Centralised control for agent deployment
Portkey's platform functions as a unified control plane for AI systems. The gateway routes and monitors every AI interaction, designed to provide visibility across all agentic traffic within an organisation.
"AI agents have become privileged insiders, reasoning and executing on behalf of users and companies," writes Nikesh Arora, Chairman and CEO at Palo Alto Networks, on his LinkedIn.
"With that power comes a new category of risk. You cannot build an agentic enterprise without a centralised control plane to secure it."
Nikesh describes Portkey as a pioneer of AI gateway technology: "Their platform is battle-tested at scale, processing trillions of tokens per month.
"By integrating Portkey into our Prisma AIRS following closing, we are delivering the industry’s first unified enforcement layer to manage and secure every AI app and agent across the enterprise. "
Infrastructure for production scale operations
The integration promises operational reliability alongside governance capabilities.
Portkey includes features such as semantic routing and automated failover, which could help organisations maintain uptime of up to 99.99%, according to the company. These capabilities could prove necessary for mission-critical AI workloads that require continuous availability.
The platform provides advanced telemetry and audit logging, giving teams the ability to track every AI transaction in real time.
"As autonomous agents join the enterprise workforce, they also become a new, unmanaged attack surface," says Lee Klarich, Chief Product & Technology Officer of Palo Alto Networks. "By integrating Portkey into Prisma AIRS, organisations will be able to confidently deploy and govern AI agents.

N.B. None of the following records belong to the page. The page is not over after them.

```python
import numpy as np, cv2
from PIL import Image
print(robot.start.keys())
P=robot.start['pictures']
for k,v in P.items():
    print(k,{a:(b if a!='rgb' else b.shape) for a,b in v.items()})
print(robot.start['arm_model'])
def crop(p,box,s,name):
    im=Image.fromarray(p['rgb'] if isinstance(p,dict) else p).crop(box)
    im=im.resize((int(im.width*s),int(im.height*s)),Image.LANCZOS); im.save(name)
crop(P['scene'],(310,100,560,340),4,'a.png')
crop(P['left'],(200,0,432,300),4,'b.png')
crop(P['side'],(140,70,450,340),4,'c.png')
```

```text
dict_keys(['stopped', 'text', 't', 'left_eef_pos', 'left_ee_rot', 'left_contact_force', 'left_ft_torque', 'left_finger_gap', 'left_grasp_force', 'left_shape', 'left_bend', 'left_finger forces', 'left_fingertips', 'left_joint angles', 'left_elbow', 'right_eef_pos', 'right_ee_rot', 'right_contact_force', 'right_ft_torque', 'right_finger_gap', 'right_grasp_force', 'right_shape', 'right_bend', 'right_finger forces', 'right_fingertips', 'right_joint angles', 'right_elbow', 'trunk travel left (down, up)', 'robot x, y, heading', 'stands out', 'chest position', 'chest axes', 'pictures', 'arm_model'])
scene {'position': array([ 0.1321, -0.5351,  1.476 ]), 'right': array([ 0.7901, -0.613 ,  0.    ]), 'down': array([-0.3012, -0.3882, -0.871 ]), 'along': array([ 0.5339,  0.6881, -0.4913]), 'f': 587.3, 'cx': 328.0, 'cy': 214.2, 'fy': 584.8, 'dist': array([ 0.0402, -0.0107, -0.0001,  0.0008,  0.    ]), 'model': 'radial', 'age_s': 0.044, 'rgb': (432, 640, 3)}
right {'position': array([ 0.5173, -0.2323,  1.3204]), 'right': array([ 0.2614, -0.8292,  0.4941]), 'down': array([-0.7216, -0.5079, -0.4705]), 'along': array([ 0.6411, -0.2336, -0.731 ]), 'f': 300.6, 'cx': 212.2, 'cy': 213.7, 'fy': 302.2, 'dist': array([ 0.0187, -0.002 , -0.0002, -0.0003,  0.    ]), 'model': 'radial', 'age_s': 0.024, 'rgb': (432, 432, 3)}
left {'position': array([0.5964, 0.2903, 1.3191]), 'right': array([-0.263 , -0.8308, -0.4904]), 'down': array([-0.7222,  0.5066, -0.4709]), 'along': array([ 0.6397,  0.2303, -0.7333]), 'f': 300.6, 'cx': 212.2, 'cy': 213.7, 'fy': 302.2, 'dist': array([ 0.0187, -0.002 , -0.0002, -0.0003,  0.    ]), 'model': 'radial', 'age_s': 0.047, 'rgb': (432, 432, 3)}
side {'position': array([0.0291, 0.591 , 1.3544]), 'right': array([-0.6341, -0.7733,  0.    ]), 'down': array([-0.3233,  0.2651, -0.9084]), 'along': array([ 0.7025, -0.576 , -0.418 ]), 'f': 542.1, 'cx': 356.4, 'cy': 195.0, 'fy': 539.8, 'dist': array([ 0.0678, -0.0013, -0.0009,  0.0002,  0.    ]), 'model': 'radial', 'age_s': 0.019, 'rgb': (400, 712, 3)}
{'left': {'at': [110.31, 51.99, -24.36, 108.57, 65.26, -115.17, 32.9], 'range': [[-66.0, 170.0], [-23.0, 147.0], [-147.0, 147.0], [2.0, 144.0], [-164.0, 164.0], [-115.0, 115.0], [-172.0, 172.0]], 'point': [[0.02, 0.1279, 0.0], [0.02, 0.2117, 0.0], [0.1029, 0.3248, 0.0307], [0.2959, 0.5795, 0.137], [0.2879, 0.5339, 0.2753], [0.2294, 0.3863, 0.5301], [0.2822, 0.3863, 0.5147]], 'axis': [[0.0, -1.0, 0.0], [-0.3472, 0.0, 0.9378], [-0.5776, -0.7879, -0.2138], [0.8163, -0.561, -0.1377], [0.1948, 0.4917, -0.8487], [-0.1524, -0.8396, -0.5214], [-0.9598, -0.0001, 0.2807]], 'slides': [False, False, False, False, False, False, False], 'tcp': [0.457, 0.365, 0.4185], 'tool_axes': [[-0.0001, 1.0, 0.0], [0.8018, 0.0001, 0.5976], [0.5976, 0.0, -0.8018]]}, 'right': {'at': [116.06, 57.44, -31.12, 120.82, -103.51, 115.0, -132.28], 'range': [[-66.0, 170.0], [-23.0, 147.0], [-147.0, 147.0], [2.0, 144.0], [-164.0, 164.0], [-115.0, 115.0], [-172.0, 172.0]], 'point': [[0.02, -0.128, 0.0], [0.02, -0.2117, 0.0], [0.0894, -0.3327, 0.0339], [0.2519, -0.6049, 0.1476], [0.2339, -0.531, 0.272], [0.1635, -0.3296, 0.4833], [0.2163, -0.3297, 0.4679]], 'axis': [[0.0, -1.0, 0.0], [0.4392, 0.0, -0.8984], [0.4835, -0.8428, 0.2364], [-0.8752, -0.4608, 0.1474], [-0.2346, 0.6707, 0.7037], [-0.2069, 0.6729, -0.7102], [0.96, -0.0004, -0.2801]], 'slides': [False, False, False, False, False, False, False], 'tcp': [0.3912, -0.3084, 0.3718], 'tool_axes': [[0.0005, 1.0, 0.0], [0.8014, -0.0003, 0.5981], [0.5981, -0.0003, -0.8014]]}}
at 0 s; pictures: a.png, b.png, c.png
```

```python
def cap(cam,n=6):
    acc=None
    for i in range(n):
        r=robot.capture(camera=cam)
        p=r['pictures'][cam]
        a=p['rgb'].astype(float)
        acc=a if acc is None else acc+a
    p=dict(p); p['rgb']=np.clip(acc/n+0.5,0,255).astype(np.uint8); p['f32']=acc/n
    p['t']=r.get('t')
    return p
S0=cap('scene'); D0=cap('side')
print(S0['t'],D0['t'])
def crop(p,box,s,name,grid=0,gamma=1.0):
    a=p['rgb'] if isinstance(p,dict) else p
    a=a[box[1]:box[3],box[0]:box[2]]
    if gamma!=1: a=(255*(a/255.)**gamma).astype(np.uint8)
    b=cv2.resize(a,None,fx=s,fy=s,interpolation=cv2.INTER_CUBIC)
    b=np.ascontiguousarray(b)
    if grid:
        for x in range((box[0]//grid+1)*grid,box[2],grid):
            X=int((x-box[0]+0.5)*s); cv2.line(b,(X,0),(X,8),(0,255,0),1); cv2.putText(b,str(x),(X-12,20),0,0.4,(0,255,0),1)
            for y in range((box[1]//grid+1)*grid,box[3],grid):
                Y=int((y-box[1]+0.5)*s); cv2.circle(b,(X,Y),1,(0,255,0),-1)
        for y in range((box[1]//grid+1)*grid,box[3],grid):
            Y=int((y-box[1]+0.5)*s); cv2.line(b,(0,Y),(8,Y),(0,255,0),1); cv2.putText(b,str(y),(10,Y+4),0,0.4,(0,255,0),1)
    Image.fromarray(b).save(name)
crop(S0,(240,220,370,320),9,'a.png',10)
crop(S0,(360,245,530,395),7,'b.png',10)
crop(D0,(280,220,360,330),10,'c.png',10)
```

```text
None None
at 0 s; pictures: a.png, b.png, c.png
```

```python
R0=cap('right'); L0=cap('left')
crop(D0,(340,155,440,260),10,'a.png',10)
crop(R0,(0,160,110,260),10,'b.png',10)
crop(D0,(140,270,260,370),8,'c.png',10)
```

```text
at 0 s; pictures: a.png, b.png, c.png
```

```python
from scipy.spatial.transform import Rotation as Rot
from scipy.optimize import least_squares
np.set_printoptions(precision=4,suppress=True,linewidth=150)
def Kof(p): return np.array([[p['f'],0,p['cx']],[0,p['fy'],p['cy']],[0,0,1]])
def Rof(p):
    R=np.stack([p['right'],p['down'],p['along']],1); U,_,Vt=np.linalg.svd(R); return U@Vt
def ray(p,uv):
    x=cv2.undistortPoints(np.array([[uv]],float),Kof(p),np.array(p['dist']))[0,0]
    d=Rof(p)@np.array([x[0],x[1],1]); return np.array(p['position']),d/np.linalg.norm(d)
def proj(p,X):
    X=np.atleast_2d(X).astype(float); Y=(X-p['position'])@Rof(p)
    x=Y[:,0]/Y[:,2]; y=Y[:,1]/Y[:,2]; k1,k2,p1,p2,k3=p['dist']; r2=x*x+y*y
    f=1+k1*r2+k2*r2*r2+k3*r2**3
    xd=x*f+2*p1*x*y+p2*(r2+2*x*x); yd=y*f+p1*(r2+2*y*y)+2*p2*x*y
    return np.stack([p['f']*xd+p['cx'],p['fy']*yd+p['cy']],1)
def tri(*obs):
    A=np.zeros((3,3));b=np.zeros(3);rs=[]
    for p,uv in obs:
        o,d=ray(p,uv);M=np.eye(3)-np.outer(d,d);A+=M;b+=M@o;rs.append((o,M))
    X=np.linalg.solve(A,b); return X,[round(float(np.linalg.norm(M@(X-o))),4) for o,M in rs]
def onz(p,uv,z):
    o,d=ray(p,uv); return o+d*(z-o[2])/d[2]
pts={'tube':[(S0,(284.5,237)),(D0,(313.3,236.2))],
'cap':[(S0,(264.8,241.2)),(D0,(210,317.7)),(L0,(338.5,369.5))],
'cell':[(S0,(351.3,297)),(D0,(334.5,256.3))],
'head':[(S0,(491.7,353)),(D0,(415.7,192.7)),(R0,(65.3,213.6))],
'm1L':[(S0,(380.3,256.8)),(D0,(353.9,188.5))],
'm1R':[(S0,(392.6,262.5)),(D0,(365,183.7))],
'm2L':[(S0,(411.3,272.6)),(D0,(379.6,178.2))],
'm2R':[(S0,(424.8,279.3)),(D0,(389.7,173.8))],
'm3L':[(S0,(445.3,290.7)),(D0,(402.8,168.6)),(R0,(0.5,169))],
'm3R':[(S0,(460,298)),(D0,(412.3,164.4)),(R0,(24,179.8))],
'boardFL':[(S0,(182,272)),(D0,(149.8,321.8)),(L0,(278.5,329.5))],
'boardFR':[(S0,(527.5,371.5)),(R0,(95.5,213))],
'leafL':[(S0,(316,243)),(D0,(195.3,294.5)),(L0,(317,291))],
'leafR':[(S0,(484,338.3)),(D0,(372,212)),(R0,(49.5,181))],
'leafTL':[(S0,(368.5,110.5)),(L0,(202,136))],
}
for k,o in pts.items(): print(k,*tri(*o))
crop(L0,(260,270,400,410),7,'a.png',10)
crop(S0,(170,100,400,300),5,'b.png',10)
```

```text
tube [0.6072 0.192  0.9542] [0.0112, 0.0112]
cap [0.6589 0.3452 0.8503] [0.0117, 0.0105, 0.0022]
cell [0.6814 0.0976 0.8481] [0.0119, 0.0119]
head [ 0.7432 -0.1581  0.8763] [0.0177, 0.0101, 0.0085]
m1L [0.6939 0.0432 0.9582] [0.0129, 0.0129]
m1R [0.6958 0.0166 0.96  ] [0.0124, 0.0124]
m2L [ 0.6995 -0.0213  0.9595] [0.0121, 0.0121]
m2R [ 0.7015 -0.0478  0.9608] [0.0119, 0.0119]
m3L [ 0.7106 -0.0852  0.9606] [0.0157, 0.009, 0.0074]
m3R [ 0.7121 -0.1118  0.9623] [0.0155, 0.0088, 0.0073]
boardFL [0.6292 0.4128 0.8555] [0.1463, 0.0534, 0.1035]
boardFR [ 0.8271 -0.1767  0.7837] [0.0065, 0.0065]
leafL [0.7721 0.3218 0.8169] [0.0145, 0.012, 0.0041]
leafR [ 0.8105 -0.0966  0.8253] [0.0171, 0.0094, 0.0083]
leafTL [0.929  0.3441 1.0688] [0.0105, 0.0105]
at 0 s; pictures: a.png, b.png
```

"With Portkey, we are providing enterprises with visibility into all their agentic traffic and enabling them to control and protect against agentic threats."
Managing costs and model ecosystems
Global AI governance becomes possible through centralised management of models, agents and supporting tools.
The approach allows organisations to move from fragmented experimentation to structured production environments.
Portkey includes caching and quota systems designed to prevent unexpected spikes in usage. These controls help organisations manage costs while maintaining access to a wide ecosystem of AI models.
The platform supports multiple model providers, allowing developers to switch between different AI services without restructuring their applications.
"Scaling AI in production requires a delicate balance between total flexibility for developers and absolute control for security teams," says Rohit Agarwal, CEO and Co-Founder of Portkey.
"By joining Palo Alto Networks, we will establish the AI Gateway as the foundational layer of the secure AI enterprise. Together, we will provide the infrastructure that allows every organisation to deploy autonomous agents with the confidence that their data and operations are fully protected."
Integration timeline and market positioning
The deal is expected to close in the fourth quarter of fiscal 2026.
Palo Alto Networks has committed to continuing support for Portkey's existing customers while integrating the platform's capabilities into Prisma AIRS.
Financial details were not disclosed by the companies. However, according to an Economic Times report, Portkey may be valued between US$120m and US$140m – double the valuation the company had in February 2026.
The acquisition reflects growing demand for infrastructure that can manage autonomous agents in production environments.
As enterprises expand their deployment of AI systems, the need for centralised control planes could become standard architecture.